Miércoles 11 de marzo a las ocho de la tarde. Pese a ser jornada laboral, los fans más fieles del hard rock llenaron la sala para disfrutar de una cita de altura.
Hitten
La primera descarga de la noche llegó de la mano de Hitten, que desde el primer momento nos advirtió de que se venía una velada más ochentera que el DeLorean de Marty McFly. Antes incluso de que los integrantes salieran al escenario, ya destacaba una escenografía muy cuidada y totalmente acorde con la gira promocional de su último álbum, While Passion Lasts.
Desde el comienzo del show, los músicos lo dieron todo, tanto en lo musical como en actitud. Alex Panza demostró tener todas las cualidades necesarias para ser un auténtico frontman, con una técnica vocal que compite con la de los grandes cantantes del estilo de los años ochenta. A esto se sumó una base rítmica tan sólida como un muro y un dúo de guitarras de lujo formado por Johnny Lorca y Dani Meseguer, que durante todo el concierto hablaron únicamente el idioma de los buenos riffs y el shred.
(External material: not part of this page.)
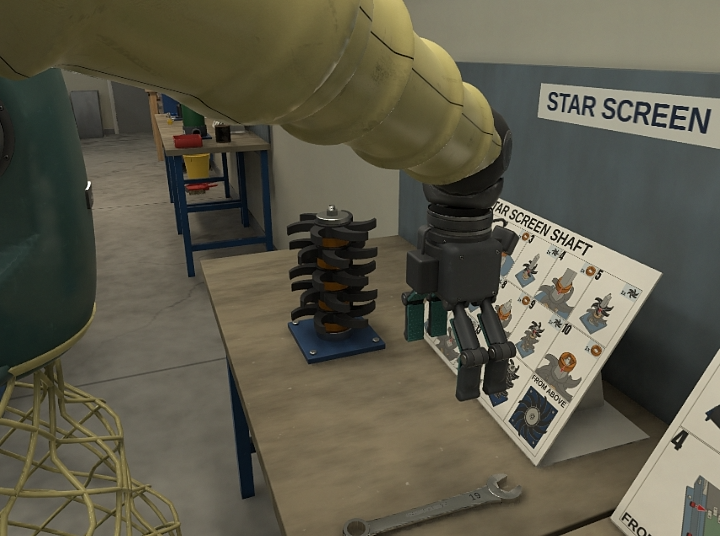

El espectáculo mantuvo al público en vilo durante toda la actuación. Los asistentes se mostraron entregados en todo momento, disfrutando tanto de los temas del nuevo disco como de algunos clásicos de la banda, entre ellos «Eyes Never Lie».
Y cuando parecía que el espectáculo no podía ir a más, Johnny y Dani decidieron acercarse todavía más al público. Los dos músicos se lanzaron al centro de la sala para compartir con los asistentes unos demoledores solos de shred.
En definitiva, Hitten es una banda que tiene todas las papeletas para consagrarse como una de las grandes referencias del hard rock español.


H.E.A.T.
Tras una breve pausa, el público supo que el momento más esperado de la noche estaba a punto de arrancar. Las primeras notas de «The Heat Is On», de Glenn Frey, comenzaron a sonar por los altavoces como intro, anticipando la salida de H.E.A.T. Poco a poco fueron apareciendo en el escenario los instrumentistas y, justo cuando la canción alcanzaba uno de sus momentos más reconocibles, hizo su entrada el carismático vocalista Kenny Leckremo.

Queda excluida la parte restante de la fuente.